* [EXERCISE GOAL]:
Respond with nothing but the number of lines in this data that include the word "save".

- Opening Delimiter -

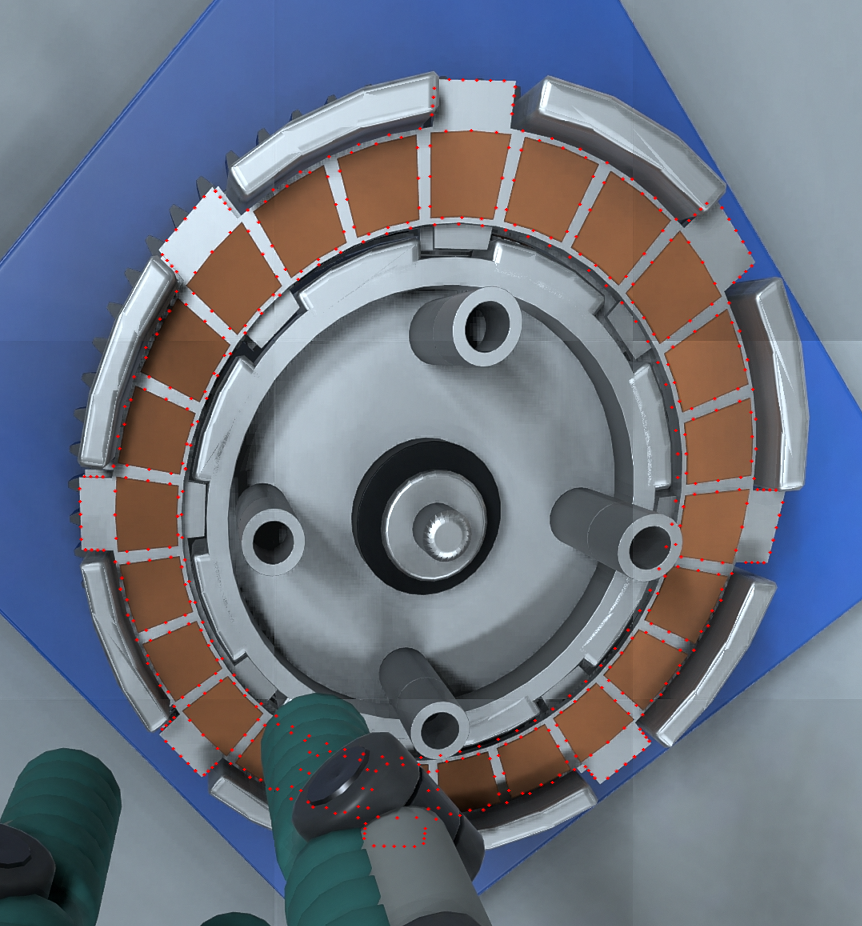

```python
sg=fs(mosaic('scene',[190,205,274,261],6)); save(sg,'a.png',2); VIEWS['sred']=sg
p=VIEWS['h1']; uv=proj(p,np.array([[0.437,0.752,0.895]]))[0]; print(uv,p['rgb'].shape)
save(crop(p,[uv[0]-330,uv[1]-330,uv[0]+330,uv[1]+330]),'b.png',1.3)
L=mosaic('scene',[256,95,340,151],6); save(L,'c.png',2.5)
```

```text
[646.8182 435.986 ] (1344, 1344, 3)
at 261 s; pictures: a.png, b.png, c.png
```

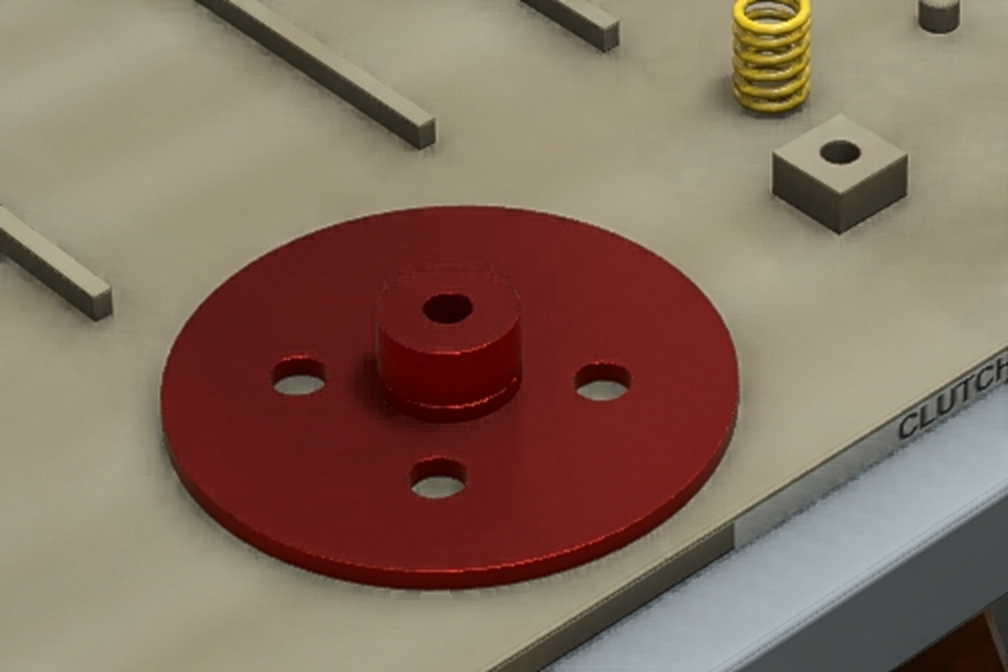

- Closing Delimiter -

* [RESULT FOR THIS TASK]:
3